RED ROOMS

Producer: Dominique Dussault   Director: Pascal Plante   Screenplay: Pascal Plante   Cast: Juliette Gariépy, Laurie Babin, Elisabeth Locas, Natalie Tannous, Pierre Chagnon, Guy Thauvette and Maxwell McCabe-Lokos   Distributor: Utopia

Grade: B+

It’s the widespread public fascination with serial killers, rather than the killers themselves, that’s the focus of Pascal Plante’s chillingly austere courtroom drama.  The accused is Ludovic Chevalier (Maxwell McCabe-Lokos), charged not only with brutally killing three girls, but broadcasting the murders to paying customers via a “Red Room,” a site on the darkest web.  The bodies were found buried in his backyard. 

The evidence against him is laid out in coolly methodical fashion by the prosecutor (Natalie Tannous) in her opening statement, while in his rebuttal the defense counsel (Pierre Chagnon) mounts an assault on its circumstantial character.  Francine Beaulieu (Elisabeth Locas), the mother of Camille, the one victim whose murder video has not yet been found, looks on anxiously from the gallery.

Watching from coveted chairs in the Montreal courtroom are two women who become central to the narrative.  One is Clémentine (Laurie Babin), a Chevalier groupie, an excitable, scraggly sort who’s travelled to the city after deciding that’s he’s innocent, an opinion she’s eager to share even when unasked.  The other is Kelly-Anne (Juliette Gariépy), a striking, almost preternaturally poised fashion model who’s honed her hobby of playing internet poker to a fine, and lucrative, art.  She’s obsessed with the case, though it’s not obvious why and her glacial demeanor is totally at odds with Clémentine’s emotional volatility.

Nevertheless Kelly-Anne takes pity on the poor girl’s straitened circumstances—her scrambling to find a place to stay, her lack of money for meals.  She invites Clémentine to stay with her for the duration of the trial, and the two get to know one another in Kelly-Anne’s beautiful but sterile apartment, boasting a gorgeous view of the city but only minimal furnishings.  As host she introduces the girl to her companion, an AI-generated assistant of her own devising she calls Guinevere that becomes a source of amusement to them both, and watches in quiet horror as Clémentine calls in to a TV program in which a panel are discoursing on Chevalier’s obvious guilt, only to be treated with disdain.
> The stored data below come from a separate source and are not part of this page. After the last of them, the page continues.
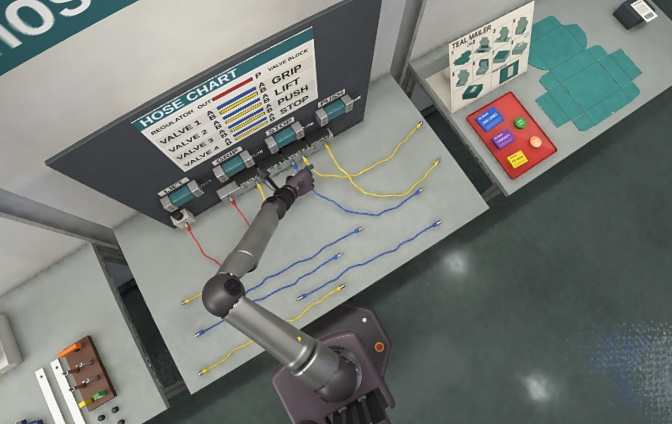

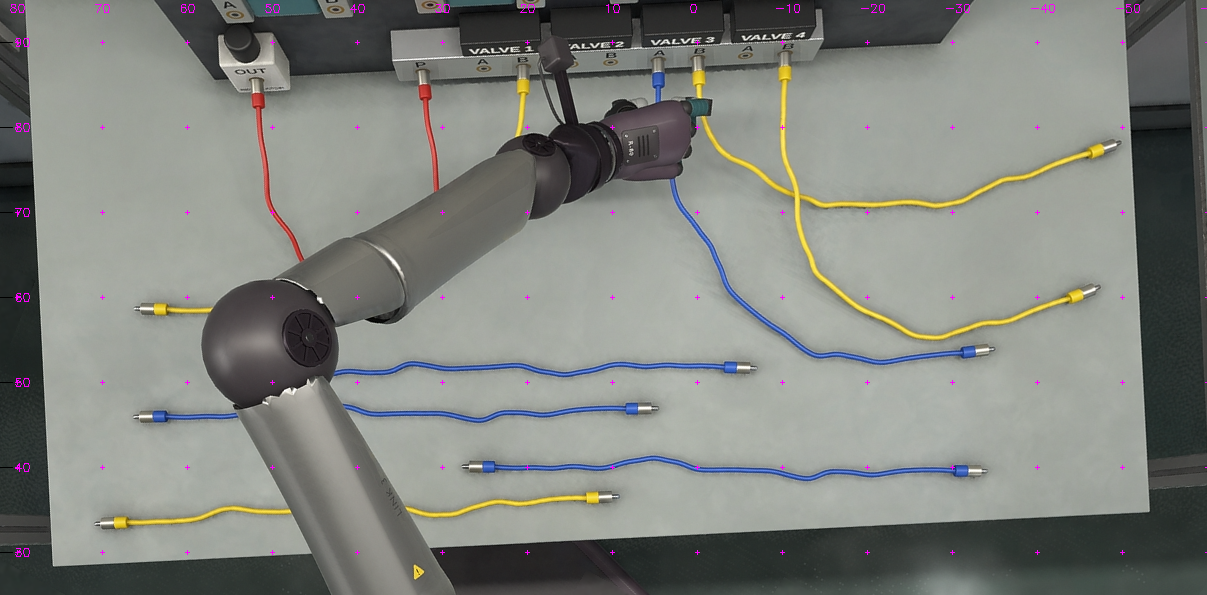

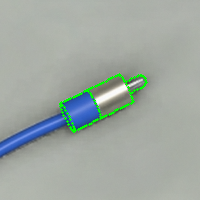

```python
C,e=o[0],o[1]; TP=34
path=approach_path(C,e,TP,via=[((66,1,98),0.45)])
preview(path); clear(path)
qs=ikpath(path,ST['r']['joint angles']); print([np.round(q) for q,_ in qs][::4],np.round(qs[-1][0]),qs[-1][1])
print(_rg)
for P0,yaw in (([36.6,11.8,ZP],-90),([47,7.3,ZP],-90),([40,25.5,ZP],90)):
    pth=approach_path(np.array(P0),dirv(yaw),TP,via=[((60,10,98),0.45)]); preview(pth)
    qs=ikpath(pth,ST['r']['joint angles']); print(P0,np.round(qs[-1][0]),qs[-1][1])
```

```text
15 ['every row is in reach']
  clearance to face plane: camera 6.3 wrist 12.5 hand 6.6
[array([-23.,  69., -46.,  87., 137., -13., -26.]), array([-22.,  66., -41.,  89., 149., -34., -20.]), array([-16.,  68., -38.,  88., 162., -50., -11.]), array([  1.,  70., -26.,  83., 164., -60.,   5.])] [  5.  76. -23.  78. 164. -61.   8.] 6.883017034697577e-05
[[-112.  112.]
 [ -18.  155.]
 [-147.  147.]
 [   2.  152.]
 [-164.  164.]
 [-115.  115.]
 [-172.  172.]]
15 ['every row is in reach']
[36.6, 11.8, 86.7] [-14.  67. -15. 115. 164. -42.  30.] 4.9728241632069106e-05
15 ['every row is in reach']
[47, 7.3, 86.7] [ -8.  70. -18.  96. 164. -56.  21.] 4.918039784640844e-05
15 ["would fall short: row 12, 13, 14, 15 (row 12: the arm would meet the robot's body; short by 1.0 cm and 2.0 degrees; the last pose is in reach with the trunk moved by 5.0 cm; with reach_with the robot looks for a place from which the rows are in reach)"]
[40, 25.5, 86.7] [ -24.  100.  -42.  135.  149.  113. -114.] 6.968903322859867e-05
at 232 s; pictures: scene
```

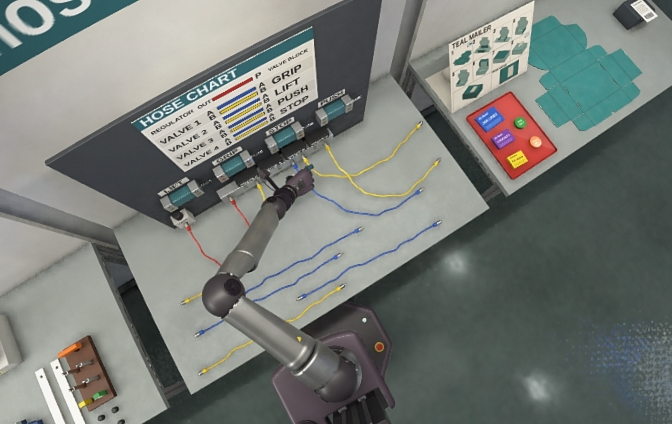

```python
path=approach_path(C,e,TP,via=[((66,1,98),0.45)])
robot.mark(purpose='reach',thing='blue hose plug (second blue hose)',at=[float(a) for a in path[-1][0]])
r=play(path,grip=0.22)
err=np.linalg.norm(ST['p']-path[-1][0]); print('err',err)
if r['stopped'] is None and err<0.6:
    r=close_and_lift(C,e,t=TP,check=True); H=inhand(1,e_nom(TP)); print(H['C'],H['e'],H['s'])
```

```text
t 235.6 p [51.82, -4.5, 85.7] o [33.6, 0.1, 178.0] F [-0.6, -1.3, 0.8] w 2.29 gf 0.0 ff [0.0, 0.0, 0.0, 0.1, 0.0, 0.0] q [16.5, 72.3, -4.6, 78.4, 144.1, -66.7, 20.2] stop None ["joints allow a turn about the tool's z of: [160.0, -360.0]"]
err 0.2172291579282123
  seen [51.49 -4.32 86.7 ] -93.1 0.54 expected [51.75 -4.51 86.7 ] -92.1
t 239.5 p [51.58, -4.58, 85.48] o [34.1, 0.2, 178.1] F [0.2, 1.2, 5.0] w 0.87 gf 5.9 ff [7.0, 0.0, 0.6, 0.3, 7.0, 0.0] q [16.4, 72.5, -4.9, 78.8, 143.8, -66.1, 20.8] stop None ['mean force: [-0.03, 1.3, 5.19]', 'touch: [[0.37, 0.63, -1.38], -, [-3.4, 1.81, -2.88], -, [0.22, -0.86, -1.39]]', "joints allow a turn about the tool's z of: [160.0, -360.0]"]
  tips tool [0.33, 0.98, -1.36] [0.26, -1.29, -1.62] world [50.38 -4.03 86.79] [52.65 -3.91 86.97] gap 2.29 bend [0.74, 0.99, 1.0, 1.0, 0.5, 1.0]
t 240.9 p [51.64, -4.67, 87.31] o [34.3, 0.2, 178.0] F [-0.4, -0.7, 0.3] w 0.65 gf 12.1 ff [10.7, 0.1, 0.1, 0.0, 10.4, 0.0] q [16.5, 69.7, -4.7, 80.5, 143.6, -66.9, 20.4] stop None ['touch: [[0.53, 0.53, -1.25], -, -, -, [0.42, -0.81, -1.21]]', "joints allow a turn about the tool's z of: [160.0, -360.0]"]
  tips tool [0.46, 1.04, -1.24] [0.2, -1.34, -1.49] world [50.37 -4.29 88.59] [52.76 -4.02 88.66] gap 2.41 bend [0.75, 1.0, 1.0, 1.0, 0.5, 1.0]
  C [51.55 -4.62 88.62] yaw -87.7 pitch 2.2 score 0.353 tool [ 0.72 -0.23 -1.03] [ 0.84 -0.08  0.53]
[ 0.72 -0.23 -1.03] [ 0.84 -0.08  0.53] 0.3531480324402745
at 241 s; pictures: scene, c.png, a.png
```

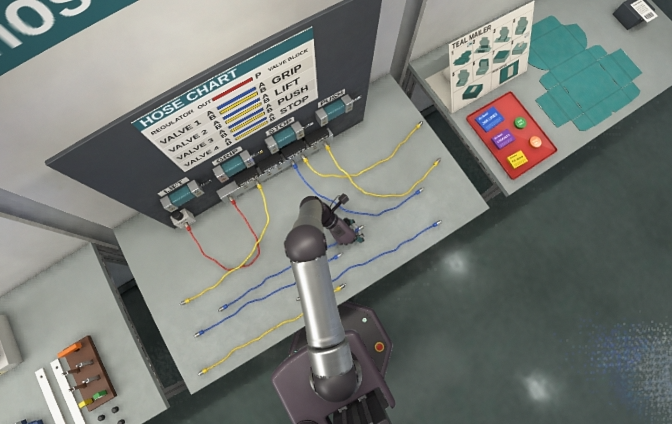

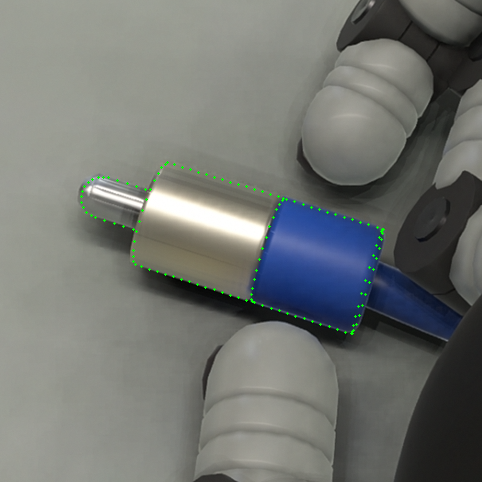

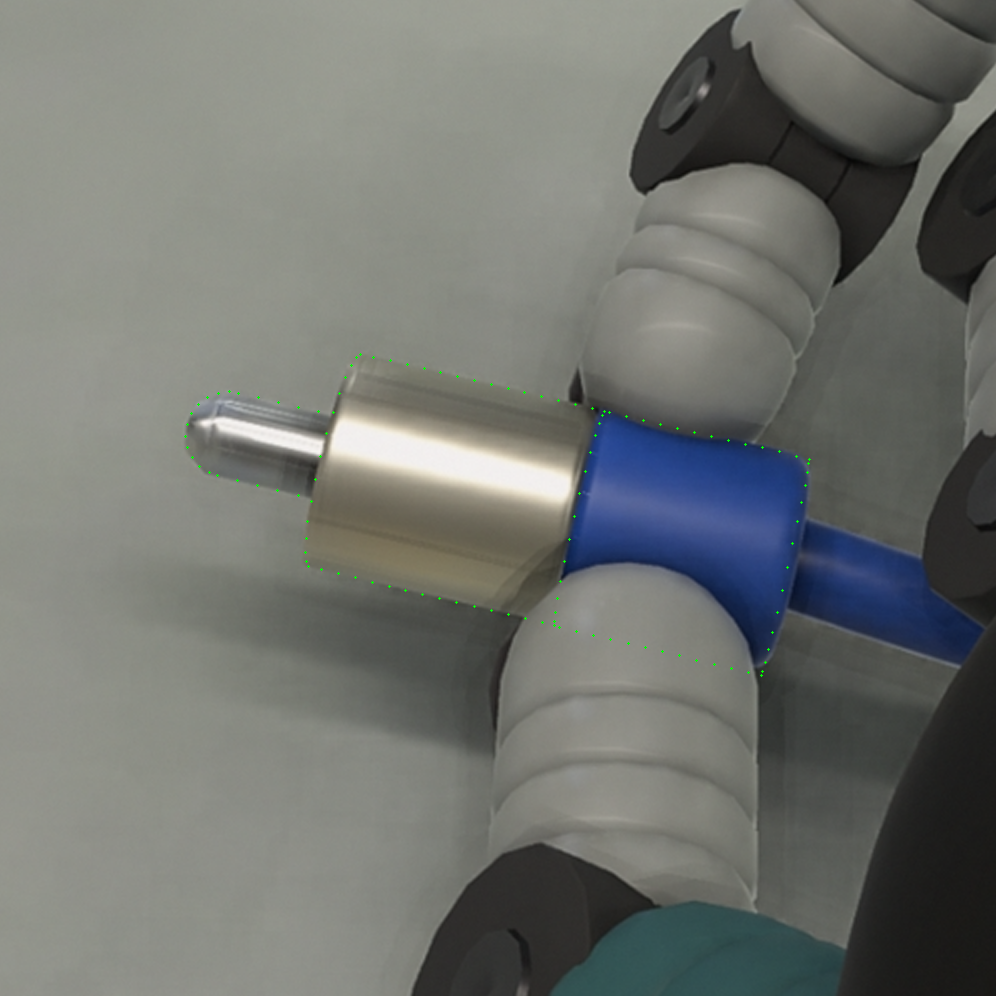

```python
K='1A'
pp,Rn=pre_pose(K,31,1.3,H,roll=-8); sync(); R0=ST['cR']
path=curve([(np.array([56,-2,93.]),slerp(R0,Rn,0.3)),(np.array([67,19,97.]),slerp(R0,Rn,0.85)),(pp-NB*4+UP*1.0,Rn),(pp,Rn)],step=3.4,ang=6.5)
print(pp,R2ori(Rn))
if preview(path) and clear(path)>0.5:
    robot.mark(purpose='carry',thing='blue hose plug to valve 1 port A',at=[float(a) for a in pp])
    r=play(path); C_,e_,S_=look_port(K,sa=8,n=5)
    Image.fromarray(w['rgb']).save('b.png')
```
Meanwhile Kelly-Anne’s focus on the trial becomes truly intense.  She’d already used her computer expertise to locate the Beaulieu home, as well as the footage of the two murders that was excluded from public view in court, which she shares with Clémentine, who points out that the murderer is masked and could be anyone.  She goes to court one day made up to look like Camille in her school uniform, catching Chevalier’s eye but so outraging the customers of the modeling firm that she’s fired.

And now she goes further.  She searches the dark web and discovers that an auction is planned for the footage of Camille’s murder.  She amasses as much as she can from her online poker games to earn a spot among the bidders, and then sets out to win the footage.  Whether she’ll succeed, and what she intends to do with the footage if she does, form the basis for the film’s tense final act.

Plante presents Clémentine, played by Babin with unaffected certainty, in simple strokes, but Kelly-Anne is another matter entirely.  Her motivations are kept obscure behind Gariépy’s icy, undemonstrative exterior as she delves further and further into the sinister recesses of the internet that could provide evidence to convict or exonerate Chevalier.  Is she a groupie of a different sort, a would-be crusader or simply an obsessive determined to know the truth while keeping it hidden?  Plante and Gariépy keep us guessing until the very end, and even then they offer no simple explanation for her character and actions. 

The result is both a cool, cerebral thriller that establishes a suspenseful vibe early on and maintains it to the end without resorting to cheap tricks, and an astutely observed study of a relationship that develops between two utterly different women.  Cinematographer Vincent Biron’s images possess a metallic sheen that sets off Laura Nhem’s elegant production design and Renee Sawtell’s costumes, which distinguish expertly between Kelly-Anne’s sophisticated wardrobe and Clémentine’s simple one.  Editor Jonah Malak accentuates Plante’s probingly deliberate pacing to enhance the suspense, while Dominique Plante’s eerie score adds to the unsettling mood.

This discreet, understated film is about a monster, but it unnerves you the old-fashioned way—with suggestion rather than the crude horror devices so common nowadays.